Why you should dot your “i”s when negotiating a severance package
Kelly VanBuskirk, KC
Being “laid off”, “fired”, “dismissed”, or “de-hired” (yes, some HR professionals actually used to say that) is usually anxiety-inducing. Some employees choose to pursue a legal claim for compensation, and those claims either proceed to a trial or are settled by the parties beforehand. There are many good reasons for employees and employers to seriously consider settlement. In that regard, Donna Shestowsky’s research, published in Law and Human Behavior, suggests that litigants’ satisfaction and perceived fairness with settlement versus proceeding to adjudication in court is complicated by a number of factors, but settlement is often more satisfactory.
In employment law claims, there are usually a whole series of conflict points, and those provide added flexibility for settlement. Making a deal, though, attracts its own set of legal complications. In order to structure an agreement properly, particular details have to be covered off, and that’s an area where lawyers can help (or hurt).
A recent B.C. case, Brink v.
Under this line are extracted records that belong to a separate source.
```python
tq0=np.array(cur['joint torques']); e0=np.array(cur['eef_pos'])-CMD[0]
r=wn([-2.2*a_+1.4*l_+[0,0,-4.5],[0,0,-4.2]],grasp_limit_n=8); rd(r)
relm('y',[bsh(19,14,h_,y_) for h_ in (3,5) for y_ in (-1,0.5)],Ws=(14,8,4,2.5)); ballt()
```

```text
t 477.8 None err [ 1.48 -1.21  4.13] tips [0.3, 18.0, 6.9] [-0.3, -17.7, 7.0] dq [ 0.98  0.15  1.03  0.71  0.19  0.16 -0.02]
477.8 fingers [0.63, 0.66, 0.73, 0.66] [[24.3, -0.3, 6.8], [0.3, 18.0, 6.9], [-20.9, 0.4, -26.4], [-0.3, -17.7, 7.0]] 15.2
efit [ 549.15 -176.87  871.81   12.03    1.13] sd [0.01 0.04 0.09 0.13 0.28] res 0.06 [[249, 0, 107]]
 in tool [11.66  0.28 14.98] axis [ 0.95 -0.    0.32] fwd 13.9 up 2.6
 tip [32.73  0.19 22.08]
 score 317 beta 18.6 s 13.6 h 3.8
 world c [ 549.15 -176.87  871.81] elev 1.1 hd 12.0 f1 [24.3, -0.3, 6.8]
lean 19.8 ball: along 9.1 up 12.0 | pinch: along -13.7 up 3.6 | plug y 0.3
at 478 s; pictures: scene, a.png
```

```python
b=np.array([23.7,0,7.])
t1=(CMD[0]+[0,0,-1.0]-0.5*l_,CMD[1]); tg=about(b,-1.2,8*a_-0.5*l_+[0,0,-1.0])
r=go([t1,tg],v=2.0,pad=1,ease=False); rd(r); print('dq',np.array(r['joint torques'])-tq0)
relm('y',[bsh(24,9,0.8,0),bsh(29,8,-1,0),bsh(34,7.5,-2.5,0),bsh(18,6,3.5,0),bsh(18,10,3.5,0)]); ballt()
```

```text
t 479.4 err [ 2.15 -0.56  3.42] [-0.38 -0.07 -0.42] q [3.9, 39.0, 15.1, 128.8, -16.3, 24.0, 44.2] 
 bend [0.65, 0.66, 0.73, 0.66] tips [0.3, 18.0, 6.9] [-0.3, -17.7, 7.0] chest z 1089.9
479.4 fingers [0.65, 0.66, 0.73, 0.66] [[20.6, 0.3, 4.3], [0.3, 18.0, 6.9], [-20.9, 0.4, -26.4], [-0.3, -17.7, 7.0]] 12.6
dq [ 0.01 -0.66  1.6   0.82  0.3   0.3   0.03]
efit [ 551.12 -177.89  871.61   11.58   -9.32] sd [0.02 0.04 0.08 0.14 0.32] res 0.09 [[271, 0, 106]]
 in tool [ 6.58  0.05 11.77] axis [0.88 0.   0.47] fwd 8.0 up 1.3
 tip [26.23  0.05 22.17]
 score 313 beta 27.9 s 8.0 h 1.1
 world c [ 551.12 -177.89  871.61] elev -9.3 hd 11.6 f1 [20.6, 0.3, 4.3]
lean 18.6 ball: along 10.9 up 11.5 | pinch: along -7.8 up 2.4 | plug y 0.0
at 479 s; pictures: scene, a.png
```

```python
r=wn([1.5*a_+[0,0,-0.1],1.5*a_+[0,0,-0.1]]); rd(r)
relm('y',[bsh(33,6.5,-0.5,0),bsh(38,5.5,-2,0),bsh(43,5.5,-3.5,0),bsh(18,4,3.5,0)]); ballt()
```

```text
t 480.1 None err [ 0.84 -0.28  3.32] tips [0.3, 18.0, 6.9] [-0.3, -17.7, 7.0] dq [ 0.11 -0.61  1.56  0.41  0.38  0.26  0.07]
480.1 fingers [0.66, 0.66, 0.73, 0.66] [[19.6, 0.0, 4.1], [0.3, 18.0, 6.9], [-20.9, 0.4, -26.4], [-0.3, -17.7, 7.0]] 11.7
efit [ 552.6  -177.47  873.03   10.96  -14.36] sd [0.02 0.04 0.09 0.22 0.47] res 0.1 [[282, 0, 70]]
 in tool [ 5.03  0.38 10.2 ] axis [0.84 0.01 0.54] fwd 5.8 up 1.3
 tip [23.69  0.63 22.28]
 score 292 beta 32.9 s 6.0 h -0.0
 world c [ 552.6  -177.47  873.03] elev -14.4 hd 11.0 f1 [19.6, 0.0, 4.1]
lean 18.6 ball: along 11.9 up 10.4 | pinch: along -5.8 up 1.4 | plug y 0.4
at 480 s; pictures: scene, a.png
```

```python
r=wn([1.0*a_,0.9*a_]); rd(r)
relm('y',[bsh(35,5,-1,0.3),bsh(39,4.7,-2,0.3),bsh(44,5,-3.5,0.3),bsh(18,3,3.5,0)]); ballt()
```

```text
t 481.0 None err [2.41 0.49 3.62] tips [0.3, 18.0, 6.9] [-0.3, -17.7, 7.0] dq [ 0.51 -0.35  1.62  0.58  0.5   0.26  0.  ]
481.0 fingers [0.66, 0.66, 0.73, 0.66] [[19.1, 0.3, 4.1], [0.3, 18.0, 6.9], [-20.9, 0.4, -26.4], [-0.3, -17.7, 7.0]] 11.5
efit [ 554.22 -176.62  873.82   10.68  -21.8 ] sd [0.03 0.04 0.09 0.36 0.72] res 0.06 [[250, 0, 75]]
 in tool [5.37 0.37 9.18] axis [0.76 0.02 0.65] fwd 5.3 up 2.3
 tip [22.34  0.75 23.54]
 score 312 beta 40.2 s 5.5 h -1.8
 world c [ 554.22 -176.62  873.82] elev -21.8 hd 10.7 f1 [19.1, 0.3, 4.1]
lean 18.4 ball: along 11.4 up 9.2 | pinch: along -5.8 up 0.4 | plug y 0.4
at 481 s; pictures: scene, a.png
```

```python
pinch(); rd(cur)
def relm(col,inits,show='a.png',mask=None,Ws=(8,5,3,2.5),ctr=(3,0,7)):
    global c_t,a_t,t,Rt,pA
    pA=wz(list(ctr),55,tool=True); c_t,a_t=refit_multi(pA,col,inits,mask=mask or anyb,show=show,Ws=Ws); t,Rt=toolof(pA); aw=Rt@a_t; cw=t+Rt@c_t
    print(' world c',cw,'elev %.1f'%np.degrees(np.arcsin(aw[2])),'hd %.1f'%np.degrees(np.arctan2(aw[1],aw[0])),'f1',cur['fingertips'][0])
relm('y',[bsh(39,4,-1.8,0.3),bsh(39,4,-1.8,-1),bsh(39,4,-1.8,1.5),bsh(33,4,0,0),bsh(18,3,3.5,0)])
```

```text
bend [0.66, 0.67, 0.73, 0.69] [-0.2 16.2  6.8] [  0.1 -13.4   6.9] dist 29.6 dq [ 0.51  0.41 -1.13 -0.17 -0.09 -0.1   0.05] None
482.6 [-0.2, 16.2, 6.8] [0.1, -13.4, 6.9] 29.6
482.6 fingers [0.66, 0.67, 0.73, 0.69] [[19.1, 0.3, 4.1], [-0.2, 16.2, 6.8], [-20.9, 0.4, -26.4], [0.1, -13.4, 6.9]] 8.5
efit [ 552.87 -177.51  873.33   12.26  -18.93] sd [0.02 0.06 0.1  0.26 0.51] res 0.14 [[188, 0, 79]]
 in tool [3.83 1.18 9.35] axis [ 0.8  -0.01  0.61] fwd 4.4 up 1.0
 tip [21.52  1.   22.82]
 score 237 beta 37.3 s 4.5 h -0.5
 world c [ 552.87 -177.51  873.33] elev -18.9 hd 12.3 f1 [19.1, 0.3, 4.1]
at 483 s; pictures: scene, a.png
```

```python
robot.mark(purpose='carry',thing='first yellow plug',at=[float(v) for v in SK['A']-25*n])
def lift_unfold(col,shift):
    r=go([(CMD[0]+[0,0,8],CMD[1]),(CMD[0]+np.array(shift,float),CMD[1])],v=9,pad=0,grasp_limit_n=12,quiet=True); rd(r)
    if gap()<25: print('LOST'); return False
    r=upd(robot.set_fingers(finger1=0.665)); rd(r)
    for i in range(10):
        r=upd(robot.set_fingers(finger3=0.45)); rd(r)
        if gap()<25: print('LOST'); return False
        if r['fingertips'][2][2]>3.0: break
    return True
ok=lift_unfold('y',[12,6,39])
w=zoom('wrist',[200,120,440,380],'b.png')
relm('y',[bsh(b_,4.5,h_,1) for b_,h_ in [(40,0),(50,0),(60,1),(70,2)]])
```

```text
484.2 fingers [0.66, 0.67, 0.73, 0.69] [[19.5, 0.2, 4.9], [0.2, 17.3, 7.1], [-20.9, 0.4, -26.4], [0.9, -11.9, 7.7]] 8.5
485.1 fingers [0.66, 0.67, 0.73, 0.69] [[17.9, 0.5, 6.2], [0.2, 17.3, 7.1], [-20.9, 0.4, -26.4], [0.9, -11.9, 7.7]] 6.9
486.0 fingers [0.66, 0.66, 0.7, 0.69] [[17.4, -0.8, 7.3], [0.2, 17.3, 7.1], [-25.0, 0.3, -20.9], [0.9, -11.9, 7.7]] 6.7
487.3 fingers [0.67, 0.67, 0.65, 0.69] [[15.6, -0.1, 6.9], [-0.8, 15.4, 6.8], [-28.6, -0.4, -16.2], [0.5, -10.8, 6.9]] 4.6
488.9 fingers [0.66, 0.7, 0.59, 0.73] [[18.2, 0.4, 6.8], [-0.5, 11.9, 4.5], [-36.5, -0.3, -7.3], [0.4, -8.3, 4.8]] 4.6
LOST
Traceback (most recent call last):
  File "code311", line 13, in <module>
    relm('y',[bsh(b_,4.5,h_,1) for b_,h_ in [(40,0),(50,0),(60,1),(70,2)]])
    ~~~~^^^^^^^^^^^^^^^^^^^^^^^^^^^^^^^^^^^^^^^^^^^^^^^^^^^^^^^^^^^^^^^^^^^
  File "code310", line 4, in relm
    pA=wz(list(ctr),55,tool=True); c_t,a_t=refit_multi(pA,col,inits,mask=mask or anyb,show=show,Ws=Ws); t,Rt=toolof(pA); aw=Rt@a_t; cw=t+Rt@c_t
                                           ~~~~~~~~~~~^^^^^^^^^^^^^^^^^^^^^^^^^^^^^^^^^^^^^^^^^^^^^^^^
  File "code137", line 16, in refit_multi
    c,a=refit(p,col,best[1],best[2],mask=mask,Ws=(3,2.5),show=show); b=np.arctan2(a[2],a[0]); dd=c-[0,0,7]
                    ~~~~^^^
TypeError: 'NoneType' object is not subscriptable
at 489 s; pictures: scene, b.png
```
Xos Services (Canada), Inc., illustrates the importance of how the parties communicate a settlement during their negotiations. When the employer offered an acceptable gross amount of compensation, the employee’s lawyer wrote back to say, “We have instructions to accept your client’s offer provided that the form of release is mutually acceptable (would you be able to provide us with a draft for review?) and payments are made in a tax effective manner….” Later, the parties could not agree on the tax treatment of the money, and the employee went to court for an order to enforce the settlement. The court ruled that the lack of detail regarding the employer’s release document did not prevent a finding that an agreement had been made, but the failure to specify the tax amounts to be withheld did. The court concluded that there was no valid settlement agreement because “…the tax treatment of the settlement payment was a condition of fundamental importance to both parties” and it had not been finalized.
The lessons to be reminded of are: a) settlements (rather than court hearings) are often advantageous to both parties; but b) when making a settlement, some details are more important than others. How the settlement funds will be taxed will usually be an important detail to cover off.